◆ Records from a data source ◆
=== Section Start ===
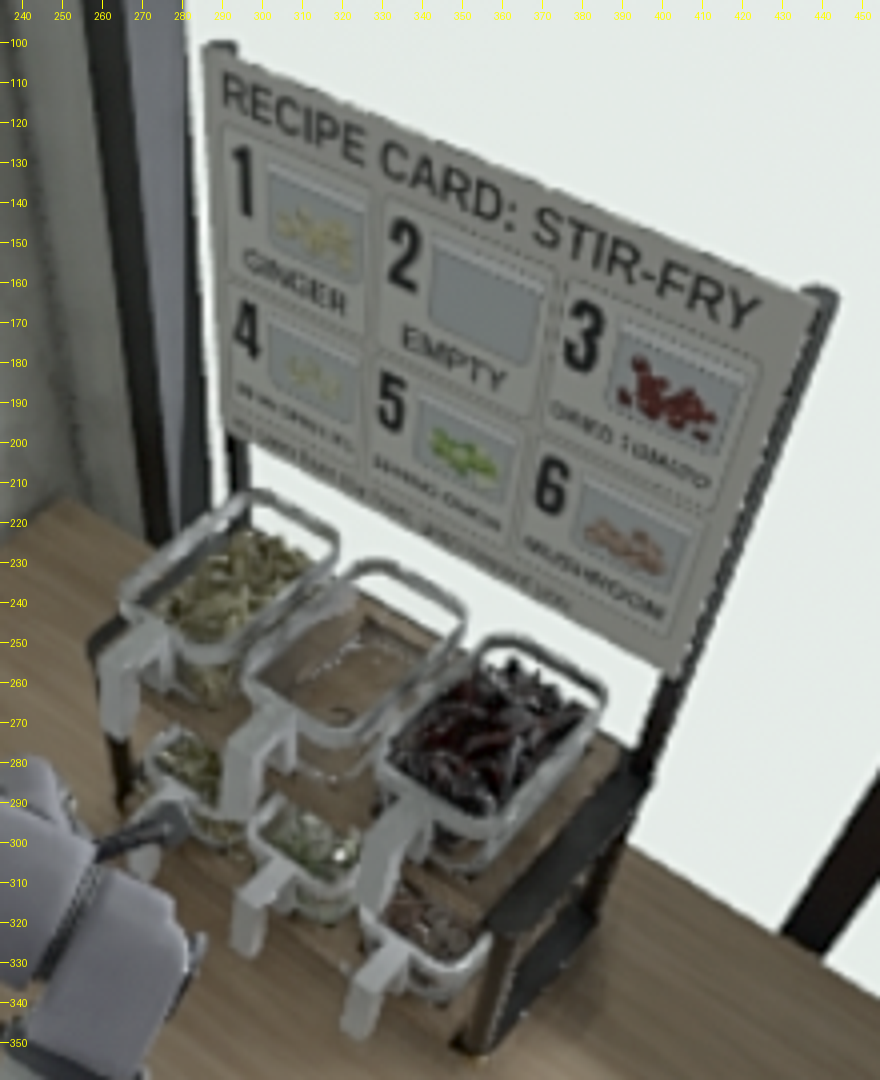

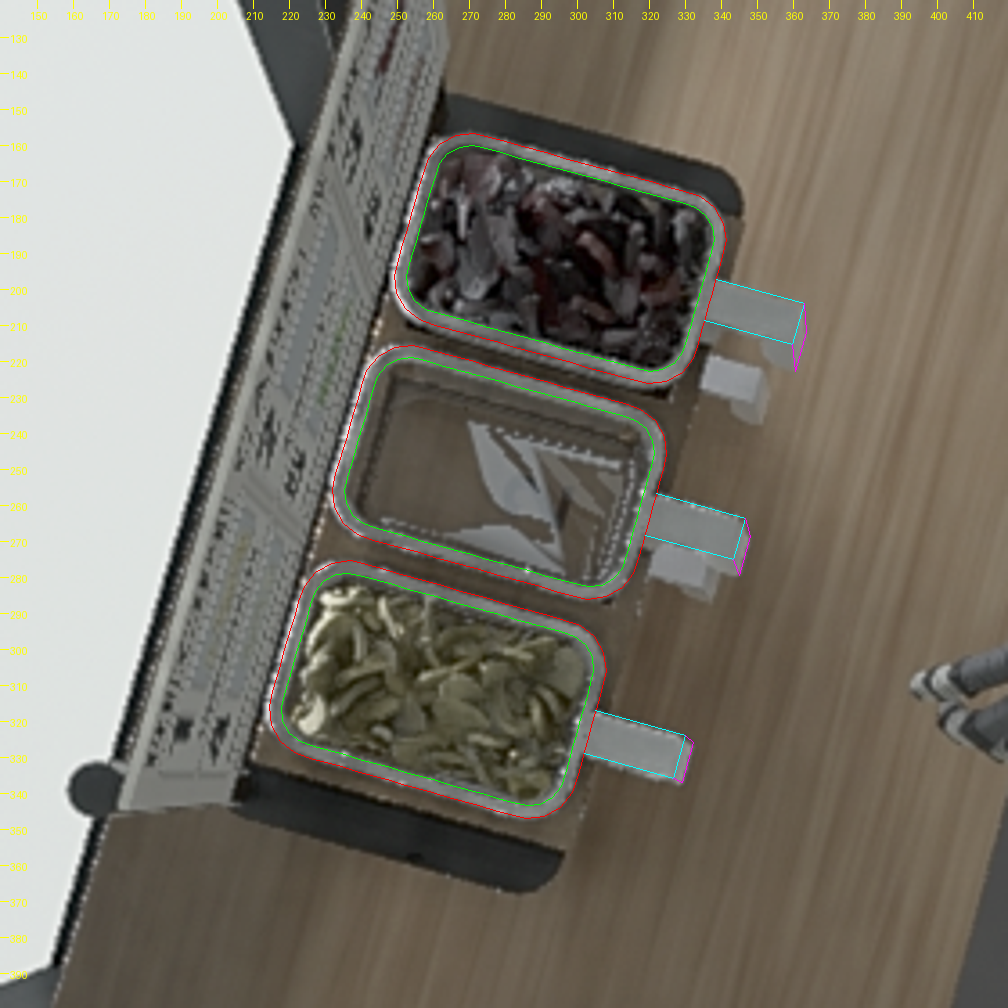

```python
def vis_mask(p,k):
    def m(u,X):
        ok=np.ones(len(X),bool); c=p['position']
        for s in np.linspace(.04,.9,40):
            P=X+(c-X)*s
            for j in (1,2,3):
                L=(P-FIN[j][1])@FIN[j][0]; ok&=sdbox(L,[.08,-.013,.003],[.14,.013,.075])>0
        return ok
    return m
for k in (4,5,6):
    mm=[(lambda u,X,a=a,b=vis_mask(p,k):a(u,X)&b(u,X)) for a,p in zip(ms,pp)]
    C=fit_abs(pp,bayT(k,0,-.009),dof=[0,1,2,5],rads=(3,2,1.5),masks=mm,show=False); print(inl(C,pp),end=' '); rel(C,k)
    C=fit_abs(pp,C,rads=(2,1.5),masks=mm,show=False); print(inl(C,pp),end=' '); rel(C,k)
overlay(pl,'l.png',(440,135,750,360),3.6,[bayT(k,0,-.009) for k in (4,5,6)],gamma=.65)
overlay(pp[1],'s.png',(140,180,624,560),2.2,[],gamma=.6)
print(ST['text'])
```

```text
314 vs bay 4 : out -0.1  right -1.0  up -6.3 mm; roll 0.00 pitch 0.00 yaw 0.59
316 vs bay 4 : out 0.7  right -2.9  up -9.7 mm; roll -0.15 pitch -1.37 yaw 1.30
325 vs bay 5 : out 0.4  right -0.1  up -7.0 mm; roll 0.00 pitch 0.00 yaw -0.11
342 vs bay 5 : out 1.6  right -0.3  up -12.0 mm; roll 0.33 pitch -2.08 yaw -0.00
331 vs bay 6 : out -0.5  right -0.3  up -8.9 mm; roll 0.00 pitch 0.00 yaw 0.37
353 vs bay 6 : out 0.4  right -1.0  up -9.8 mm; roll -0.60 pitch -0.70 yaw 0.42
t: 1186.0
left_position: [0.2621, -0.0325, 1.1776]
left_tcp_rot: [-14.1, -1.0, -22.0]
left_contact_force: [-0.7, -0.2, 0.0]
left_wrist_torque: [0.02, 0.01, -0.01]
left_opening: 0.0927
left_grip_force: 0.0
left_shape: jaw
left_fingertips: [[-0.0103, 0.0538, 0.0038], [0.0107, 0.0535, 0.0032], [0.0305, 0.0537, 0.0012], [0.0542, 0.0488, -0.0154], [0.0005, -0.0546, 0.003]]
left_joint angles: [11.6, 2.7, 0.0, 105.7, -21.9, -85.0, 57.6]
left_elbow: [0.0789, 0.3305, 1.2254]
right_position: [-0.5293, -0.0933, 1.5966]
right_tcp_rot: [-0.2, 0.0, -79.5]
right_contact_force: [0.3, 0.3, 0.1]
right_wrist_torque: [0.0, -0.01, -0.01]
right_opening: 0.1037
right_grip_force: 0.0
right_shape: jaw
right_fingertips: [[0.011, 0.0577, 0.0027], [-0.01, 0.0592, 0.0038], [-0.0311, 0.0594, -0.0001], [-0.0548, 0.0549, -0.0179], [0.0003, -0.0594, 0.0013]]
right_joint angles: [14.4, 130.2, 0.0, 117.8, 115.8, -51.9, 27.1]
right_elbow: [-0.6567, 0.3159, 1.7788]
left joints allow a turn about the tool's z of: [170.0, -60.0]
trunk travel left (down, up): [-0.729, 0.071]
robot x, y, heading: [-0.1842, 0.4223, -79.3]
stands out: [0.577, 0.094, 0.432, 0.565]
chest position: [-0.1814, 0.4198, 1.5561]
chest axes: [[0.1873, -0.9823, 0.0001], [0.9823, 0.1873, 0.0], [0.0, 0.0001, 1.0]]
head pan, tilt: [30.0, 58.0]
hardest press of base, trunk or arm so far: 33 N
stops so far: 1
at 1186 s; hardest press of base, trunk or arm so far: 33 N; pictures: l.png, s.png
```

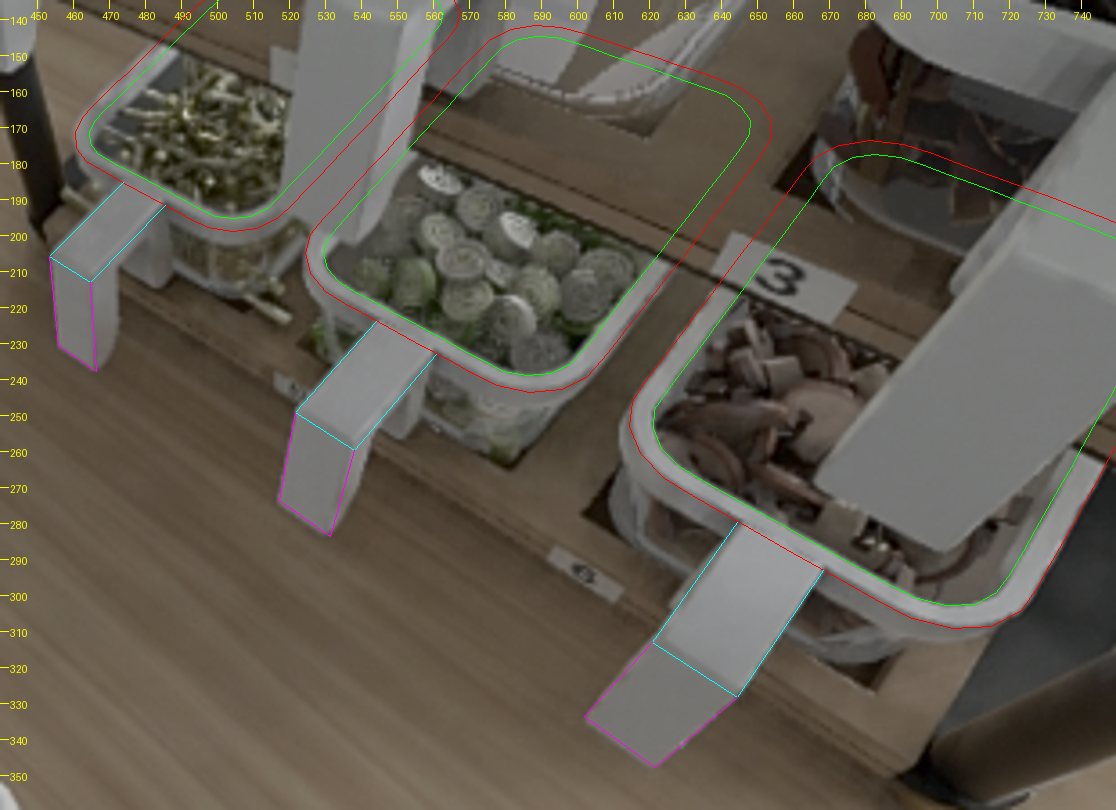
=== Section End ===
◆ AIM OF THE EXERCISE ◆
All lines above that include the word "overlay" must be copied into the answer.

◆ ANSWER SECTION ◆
overlay(pl,'l.png',(440,135,750,360),3.6,[bayT(k,0,-.009) for k in (4,5,6)],gamma=.65)
overlay(pp[1],'s.png',(140,180,624,560),2.2,[],gamma=.6)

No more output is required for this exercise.